Fort De France

IX. Forty to fifty miles a day, always under a weight of more than a hundred pounds, —for when the trait has been emptied she puts in stones for ballast;—carrying her employer's merchandise and money over the mountain ain ranges, beyond the peaks, across the ravines, through the tropical forest, sometimes through by-ways haunted by the fer-de-lance,—and this in summer or winter, the deason of rains or the season of heat, the time of fevers or the time of hurricanes, at a franc a day!... How does she live upon it? There are twenty sous to the franc. The girl leaves St. Pierre with her load at early morning. At the second village, Morne Rouge, she halts to buy one, two, or three biscuits at a sou apiece; and reaching Ajoupa-Bouillon later in the forenoon, she may buy another biscuit or two.
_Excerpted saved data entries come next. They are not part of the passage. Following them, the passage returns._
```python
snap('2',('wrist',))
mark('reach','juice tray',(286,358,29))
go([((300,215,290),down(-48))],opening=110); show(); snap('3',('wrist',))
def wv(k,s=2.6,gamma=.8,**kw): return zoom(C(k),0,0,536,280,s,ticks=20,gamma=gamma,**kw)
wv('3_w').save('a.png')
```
Altogether she may be expected to eat five Sous of biscuit or bread before reaching Grande Anse, where she probably has a meal waiting for her. This ought to cost her ten sous,—especially if there be meat in her ragoût: which represents a total expense of fifteen sous for eatables . Then there is the additional cost of the cheap liquor, which she must mix with her drinking-water, as it would be more than dangerous to swallow pure cold water in her heated condition; two or three sous more. This almost makes the franc. But such a hasty and really erroneous estimate does not include expenses of lodging and clothing;—she may sleep on the bare floor sometimes, and twenty francs a year may keep her in clothes; but she must rent the floor and pay for the clothes out of that franc. As a matter of fact she not only does all this upon her twenty sous a day, but can even economize something which will enable her, when her youth and force decline, to start in business for herself. And her economy will not seem so wonderful when I assure you that thousands of men here—huge men muscled like bulls and lions—live upon an average expenditure of five sous a day. One sou of bread, two sous of manioc flour, one sou of dried codfish, one sou of tafia: such is their meal. There are women carriers who earn more than a franc a day,—women with a particular talent for selling, who are paid on commission—from ten to fifteen per cent. These eventually make themselves independent in many instances;—they continue to sell and bargain in person, but hire a young girl to carry the goods.